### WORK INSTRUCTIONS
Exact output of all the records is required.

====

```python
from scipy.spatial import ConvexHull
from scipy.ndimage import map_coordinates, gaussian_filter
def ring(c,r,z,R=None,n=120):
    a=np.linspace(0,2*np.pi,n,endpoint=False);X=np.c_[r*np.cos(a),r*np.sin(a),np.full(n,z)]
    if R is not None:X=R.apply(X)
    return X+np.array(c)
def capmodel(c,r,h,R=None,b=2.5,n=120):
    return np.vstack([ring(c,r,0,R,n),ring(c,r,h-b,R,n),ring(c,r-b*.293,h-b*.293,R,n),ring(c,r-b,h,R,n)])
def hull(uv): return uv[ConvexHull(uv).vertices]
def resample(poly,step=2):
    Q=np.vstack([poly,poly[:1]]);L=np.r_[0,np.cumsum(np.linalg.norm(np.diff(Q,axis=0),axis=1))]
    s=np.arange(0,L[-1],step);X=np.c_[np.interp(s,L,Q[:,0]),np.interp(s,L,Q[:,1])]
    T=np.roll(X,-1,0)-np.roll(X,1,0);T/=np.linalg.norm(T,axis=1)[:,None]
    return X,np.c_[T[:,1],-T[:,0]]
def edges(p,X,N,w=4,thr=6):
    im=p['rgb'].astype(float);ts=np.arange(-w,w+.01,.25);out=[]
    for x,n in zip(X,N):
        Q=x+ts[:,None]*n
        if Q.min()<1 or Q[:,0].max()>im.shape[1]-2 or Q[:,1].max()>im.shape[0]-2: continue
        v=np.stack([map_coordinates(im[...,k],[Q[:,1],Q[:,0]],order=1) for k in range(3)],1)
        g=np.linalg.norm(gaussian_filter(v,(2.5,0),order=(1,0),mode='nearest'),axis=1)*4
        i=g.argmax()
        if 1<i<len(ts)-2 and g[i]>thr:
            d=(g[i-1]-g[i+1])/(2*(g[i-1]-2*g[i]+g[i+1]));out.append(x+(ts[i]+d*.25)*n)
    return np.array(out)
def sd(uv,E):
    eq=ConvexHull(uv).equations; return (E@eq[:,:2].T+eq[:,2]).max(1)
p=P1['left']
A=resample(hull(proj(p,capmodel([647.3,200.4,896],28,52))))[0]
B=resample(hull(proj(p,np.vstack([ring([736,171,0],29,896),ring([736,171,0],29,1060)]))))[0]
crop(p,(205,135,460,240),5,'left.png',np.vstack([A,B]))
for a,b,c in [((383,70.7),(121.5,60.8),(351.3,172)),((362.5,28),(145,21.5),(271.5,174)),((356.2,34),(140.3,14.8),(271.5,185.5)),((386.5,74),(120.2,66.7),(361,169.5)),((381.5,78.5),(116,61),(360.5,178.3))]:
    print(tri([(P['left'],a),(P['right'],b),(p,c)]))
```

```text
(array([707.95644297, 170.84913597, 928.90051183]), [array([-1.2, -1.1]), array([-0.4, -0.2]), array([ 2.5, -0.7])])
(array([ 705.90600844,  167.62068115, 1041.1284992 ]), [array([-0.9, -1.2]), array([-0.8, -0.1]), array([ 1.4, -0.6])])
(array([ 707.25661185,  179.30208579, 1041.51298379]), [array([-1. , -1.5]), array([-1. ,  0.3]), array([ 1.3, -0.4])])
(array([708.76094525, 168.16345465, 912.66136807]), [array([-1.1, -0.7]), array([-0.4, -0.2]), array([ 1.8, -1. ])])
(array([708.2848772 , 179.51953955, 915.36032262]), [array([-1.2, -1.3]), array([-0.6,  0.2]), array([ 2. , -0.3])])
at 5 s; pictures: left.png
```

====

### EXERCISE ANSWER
```python
from scipy.spatial import ConvexHull
from scipy.ndimage import map_coordinates, gaussian_filter
def ring(c,r,z,R=None,n=120):
    a=np.linspace(0,2*np.pi,n,endpoint=False);X=np.c_[r*np.cos(a),r*np.sin(a),np.full(n,z)]
    if R is not None:X=R.apply(X)
    return X+np.array(c)
def capmodel(c,r,h,R=None,b=2.5,n=120):
    return np.vstack([ring(c,r,0,R,n),ring(c,r,h-b,R,n),ring(c,r-b*.293,h-b*.293,R,n),ring(c,r-b,h,R,n)])
def hull(uv): return uv[ConvexHull(uv).vertices]
def resample(poly,step=2):
    Q=np.vstack([poly,poly[:1]]);L=np.r_[0,np.cumsum(np.linalg.norm(np.diff(Q,axis=0),axis=1))]
    s=np.arange(0,L[-1],step);X=np.c_[np.interp(s,L,Q[:,0]),np.interp(s,L,Q[:,1])]
    T=np.roll(X,-1,0)-np.roll(X,1,0);T/=np.linalg.norm(T,axis=1)[:,None]
    return X,np.c_[T[:,1],-T[:,0]]
def edges(p,X,N,w=4,thr=6):
    im=p['rgb'].astype(float);ts=np.arange(-w,w+.01,.25);out=[]
    for x,n in zip(X,N):
        Q=x+ts[:,None]*n
        if Q.min()<1 or Q[:,0].max()>im.shape[1]-2 or Q[:,1].max()>im.shape[0]-2: continue
        v=np.stack([map_coordinates(im[...,k],[Q[:,1],Q[:,0]],order=1) for k in range(3)],1)
        g=np.linalg.norm(gaussian_filter(v,(2.5,0),order=(1,0),mode='nearest'),axis=1)*4
        i=g.argmax()
        if 1<i<len(ts)-2 and g[i]>thr:
            d=(g[i-1]-g[i+1])/(2*(g[i-1]-2*g[i]+g[i+1]));out.append(x+(ts[i]+d*.25)*n)
    return np.array(out)
def sd(uv,E):
    eq=ConvexHull(uv).equations; return (E@eq[:,:2].T+eq[:,2]).max(1)
p=P1['left']
A=resample(hull(proj(p,capmodel([647.3,200.4,896],28,52))))[0]
B=resample(hull(proj(p,np.vstack([ring([736,171,0],29,896),ring([736,171,0],29,1060)]))))[0]
crop(p,(205,135,460,240),5,'left.png',np.vstack([A,B]))
for a,b,c in [((383,70.7),(121.5,60.8),(351.3,172)),((362.5,28),(145,21.5),(271.5,174)),((356.2,34),(140.3,14.8),(271.5,185.5)),((386.5,74),(120.2,66.7),(361,169.5)),((381.5,78.5),(116,61),(360.5,178.3))]:
    print(tri([(P['left'],a),(P['right'],b),(p,c)]))
```

```text
(array([707.95644297, 170.84913597, 928.90051183]), [array([-1.2, -1.1]), array([-0.4, -0.2]), array([ 2.5, -0.7])])
(array([ 705.90600844,  167.62068115, 1041.1284992 ]), [array([-0.9, -1.2]), array([-0.8, -0.1]), array([ 1.4, -0.6])])
(array([ 707.25661185,  179.30208579, 1041.51298379]), [array([-1. , -1.5]), array([-1. ,  0.3]), array([ 1.3, -0.4])])
(array([708.76094525, 168.16345465, 912.66136807]), [array([-1.1, -0.7]), array([-0.4, -0.2]), array([ 1.8, -1. ])])
(array([708.2848772 , 179.51953955, 915.36032262]), [array([-1.2, -1.3]), array([-0.6,  0.2]), array([ 2. , -0.3])])
at 5 s; pictures: left.png
```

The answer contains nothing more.